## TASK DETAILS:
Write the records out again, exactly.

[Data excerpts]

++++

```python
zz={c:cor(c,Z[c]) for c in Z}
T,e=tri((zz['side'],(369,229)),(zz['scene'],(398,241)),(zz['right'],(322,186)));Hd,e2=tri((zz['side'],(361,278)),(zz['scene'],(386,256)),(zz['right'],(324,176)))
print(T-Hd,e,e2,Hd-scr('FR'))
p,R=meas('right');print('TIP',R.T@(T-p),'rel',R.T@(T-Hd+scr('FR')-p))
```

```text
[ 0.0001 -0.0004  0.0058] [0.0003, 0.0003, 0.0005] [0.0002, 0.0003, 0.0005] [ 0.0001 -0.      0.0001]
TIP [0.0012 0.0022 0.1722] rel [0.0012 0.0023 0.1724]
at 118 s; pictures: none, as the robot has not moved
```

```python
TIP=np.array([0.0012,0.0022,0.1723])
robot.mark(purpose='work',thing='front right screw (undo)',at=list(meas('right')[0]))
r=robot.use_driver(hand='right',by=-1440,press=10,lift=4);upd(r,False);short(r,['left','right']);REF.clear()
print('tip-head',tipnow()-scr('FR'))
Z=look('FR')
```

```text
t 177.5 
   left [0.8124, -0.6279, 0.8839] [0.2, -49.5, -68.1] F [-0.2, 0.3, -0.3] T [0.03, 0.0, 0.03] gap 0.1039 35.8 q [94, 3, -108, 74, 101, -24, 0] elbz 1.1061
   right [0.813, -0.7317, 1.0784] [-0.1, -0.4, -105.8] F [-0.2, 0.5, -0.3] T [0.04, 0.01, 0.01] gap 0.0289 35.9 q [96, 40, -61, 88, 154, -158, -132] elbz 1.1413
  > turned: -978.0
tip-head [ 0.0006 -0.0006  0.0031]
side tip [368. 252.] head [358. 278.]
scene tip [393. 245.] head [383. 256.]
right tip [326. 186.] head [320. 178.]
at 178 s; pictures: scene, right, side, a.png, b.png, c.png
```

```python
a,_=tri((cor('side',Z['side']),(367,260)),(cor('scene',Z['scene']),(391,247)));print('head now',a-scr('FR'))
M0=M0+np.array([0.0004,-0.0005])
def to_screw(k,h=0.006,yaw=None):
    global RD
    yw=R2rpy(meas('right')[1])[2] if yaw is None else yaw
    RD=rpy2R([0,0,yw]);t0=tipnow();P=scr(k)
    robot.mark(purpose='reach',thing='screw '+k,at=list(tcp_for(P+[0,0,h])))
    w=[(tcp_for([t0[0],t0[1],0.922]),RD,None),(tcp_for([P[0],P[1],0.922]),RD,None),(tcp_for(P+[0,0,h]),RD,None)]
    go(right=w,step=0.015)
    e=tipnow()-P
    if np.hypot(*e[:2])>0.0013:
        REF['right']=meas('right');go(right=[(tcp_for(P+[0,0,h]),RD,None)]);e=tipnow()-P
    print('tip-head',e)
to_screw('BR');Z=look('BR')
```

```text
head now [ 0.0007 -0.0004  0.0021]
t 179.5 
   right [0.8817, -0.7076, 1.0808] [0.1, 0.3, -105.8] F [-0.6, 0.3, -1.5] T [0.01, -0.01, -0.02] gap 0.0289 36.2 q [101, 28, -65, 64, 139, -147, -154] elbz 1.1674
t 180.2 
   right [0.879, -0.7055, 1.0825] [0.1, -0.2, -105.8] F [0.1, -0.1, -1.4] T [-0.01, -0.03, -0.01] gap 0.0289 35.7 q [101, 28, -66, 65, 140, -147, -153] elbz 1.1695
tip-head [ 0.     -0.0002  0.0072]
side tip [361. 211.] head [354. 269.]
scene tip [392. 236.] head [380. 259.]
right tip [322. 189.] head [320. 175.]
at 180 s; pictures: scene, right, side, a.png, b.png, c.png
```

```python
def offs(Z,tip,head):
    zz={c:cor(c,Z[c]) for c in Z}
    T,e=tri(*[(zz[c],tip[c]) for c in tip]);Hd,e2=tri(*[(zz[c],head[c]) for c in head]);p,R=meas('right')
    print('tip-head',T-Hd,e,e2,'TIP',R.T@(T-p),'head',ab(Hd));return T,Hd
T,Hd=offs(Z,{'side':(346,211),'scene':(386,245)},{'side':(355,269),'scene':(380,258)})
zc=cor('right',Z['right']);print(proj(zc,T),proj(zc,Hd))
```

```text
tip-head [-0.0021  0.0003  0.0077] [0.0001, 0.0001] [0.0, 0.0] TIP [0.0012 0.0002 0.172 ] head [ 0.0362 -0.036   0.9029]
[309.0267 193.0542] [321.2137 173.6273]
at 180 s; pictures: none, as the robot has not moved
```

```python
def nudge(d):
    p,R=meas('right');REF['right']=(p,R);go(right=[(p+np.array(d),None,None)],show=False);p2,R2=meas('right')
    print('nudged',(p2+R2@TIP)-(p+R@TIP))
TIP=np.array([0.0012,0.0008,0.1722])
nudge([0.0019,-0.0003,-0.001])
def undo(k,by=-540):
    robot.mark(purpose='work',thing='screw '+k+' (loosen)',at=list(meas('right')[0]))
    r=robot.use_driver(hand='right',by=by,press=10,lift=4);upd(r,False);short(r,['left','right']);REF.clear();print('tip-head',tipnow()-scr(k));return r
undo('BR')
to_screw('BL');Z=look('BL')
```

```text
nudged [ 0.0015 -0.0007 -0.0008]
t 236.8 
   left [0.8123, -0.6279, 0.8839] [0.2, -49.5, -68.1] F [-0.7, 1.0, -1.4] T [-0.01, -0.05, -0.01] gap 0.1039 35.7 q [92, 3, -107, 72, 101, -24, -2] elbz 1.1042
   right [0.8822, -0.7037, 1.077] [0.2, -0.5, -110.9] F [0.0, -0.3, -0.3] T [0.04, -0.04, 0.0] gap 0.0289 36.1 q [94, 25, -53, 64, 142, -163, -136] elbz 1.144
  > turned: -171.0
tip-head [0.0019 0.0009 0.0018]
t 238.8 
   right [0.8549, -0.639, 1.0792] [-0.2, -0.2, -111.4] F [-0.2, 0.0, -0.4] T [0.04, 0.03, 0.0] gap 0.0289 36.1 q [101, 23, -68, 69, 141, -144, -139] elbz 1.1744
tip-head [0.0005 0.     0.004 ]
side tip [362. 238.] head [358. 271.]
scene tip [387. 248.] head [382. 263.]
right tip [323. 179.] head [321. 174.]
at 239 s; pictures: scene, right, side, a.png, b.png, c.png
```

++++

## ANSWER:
```python
zz={c:cor(c,Z[c]) for c in Z}
T,e=tri((zz['side'],(369,229)),(zz['scene'],(398,241)),(zz['right'],(322,186)));Hd,e2=tri((zz['side'],(361,278)),(zz['scene'],(386,256)),(zz['right'],(324,176)))
print(T-Hd,e,e2,Hd-scr('FR'))
p,R=meas('right');print('TIP',R.T@(T-p),'rel',R.T@(T-Hd+scr('FR')-p))
```

```text
[ 0.0001 -0.0004  0.0058] [0.0003, 0.0003, 0.0005] [0.0002, 0.0003, 0.0005] [ 0.0001 -0.      0.0001]
TIP [0.0012 0.0022 0.1722] rel [0.0012 0.0023 0.1724]
at 118 s; pictures: none, as the robot has not moved
```

```python
TIP=np.array([0.0012,0.0022,0.1723])
robot.mark(purpose='work',thing='front right screw (undo)',at=list(meas('right')[0]))
r=robot.use_driver(hand='right',by=-1440,press=10,lift=4);upd(r,False);short(r,['left','right']);REF.clear()
print('tip-head',tipnow()-scr('FR'))
Z=look('FR')
```

```text
t 177.5 
   left [0.8124, -0.6279, 0.8839] [0.2, -49.5, -68.1] F [-0.2, 0.3, -0.3] T [0.03, 0.0, 0.03] gap 0.1039 35.8 q [94, 3, -108, 74, 101, -24, 0] elbz 1.1061
   right [0.813, -0.7317, 1.0784] [-0.1, -0.4, -105.8] F [-0.2, 0.5, -0.3] T [0.04, 0.01, 0.01] gap 0.0289 35.9 q [96, 40, -61, 88, 154, -158, -132] elbz 1.1413
  > turned: -978.0
tip-head [ 0.0006 -0.0006  0.0031]
side tip [368. 252.] head [358. 278.]
scene tip [393. 245.] head [383. 256.]
right tip [326. 186.] head [320. 178.]
at 178 s; pictures: scene, right, side, a.png, b.png, c.png
```

```python
a,_=tri((cor('side',Z['side']),(367,260)),(cor('scene',Z['scene']),(391,247)));print('head now',a-scr('FR'))
M0=M0+np.array([0.0004,-0.0005])
def to_screw(k,h=0.006,yaw=None):
    global RD
    yw=R2rpy(meas('right')[1])[2] if yaw is None else yaw
    RD=rpy2R([0,0,yw]);t0=tipnow();P=scr(k)
    robot.mark(purpose='reach',thing='screw '+k,at=list(tcp_for(P+[0,0,h])))
    w=[(tcp_for([t0[0],t0[1],0.922]),RD,None),(tcp_for([P[0],P[1],0.922]),RD,None),(tcp_for(P+[0,0,h]),RD,None)]
    go(right=w,step=0.015)
    e=tipnow()-P
    if np.hypot(*e[:2])>0.0013:
        REF['right']=meas('right');go(right=[(tcp_for(P+[0,0,h]),RD,None)]);e=tipnow()-P
    print('tip-head',e)
to_screw('BR');Z=look('BR')
```

```text
head now [ 0.0007 -0.0004  0.0021]
t 179.5 
   right [0.8817, -0.7076, 1.0808] [0.1, 0.3, -105.8] F [-0.6, 0.3, -1.5] T [0.01, -0.01, -0.02] gap 0.0289 36.2 q [101, 28, -65, 64, 139, -147, -154] elbz 1.1674
t 180.2 
   right [0.879, -0.7055, 1.0825] [0.1, -0.2, -105.8] F [0.1, -0.1, -1.4] T [-0.01, -0.03, -0.01] gap 0.0289 35.7 q [101, 28, -66, 65, 140, -147, -153] elbz 1.1695
tip-head [ 0.     -0.0002  0.0072]
side tip [361. 211.] head [354. 269.]
scene tip [392. 236.] head [380. 259.]
right tip [322. 189.] head [320. 175.]
at 180 s; pictures: scene, right, side, a.png, b.png, c.png
```

```python
def offs(Z,tip,head):
    zz={c:cor(c,Z[c]) for c in Z}
    T,e=tri(*[(zz[c],tip[c]) for c in tip]);Hd,e2=tri(*[(zz[c],head[c]) for c in head]);p,R=meas('right')
    print('tip-head',T-Hd,e,e2,'TIP',R.T@(T-p),'head',ab(Hd));return T,Hd
T,Hd=offs(Z,{'side':(346,211),'scene':(386,245)},{'side':(355,269),'scene':(380,258)})
zc=cor('right',Z['right']);print(proj(zc,T),proj(zc,Hd))
```

```text
tip-head [-0.0021  0.0003  0.0077] [0.0001, 0.0001] [0.0, 0.0] TIP [0.0012 0.0002 0.172 ] head [ 0.0362 -0.036   0.9029]
[309.0267 193.0542] [321.2137 173.6273]
at 180 s; pictures: none, as the robot has not moved
```

```python
def nudge(d):
    p,R=meas('right');REF['right']=(p,R);go(right=[(p+np.array(d),None,None)],show=False);p2,R2=meas('right')
    print('nudged',(p2+R2@TIP)-(p+R@TIP))
TIP=np.array([0.0012,0.0008,0.1722])
nudge([0.0019,-0.0003,-0.001])
def undo(k,by=-540):
    robot.mark(purpose='work',thing='screw '+k+' (loosen)',at=list(meas('right')[0]))
    r=robot.use_driver(hand='right',by=by,press=10,lift=4);upd(r,False);short(r,['left','right']);REF.clear();print('tip-head',tipnow()-scr(k));return r
undo('BR')
to_screw('BL');Z=look('BL')
```

```text
nudged [ 0.0015 -0.0007 -0.0008]
t 236.8 
   left [0.8123, -0.6279, 0.8839] [0.2, -49.5, -68.1] F [-0.7, 1.0, -1.4] T [-0.01, -0.05, -0.01] gap 0.1039 35.7 q [92, 3, -107, 72, 101, -24, -2] elbz 1.1042
   right [0.8822, -0.7037, 1.077] [0.2, -0.5, -110.9] F [0.0, -0.3, -0.3] T [0.04, -0.04, 0.0] gap 0.0289 36.1 q [94, 25, -53, 64, 142, -163, -136] elbz 1.144
  > turned: -171.0
tip-head [0.0019 0.0009 0.0018]
t 238.8 
   right [0.8549, -0.639, 1.0792] [-0.2, -0.2, -111.4] F [-0.2, 0.0, -0.4] T [0.04, 0.03, 0.0] gap 0.0289 36.1 q [101, 23, -68, 69, 141, -144, -139] elbz 1.1744
tip-head [0.0005 0.     0.004 ]
side tip [362. 238.] head [358. 271.]
scene tip [387. 248.] head [382. 263.]
right tip [323. 179.] head [321. 174.]
at 239 s; pictures: scene, right, side, a.png, b.png, c.png
```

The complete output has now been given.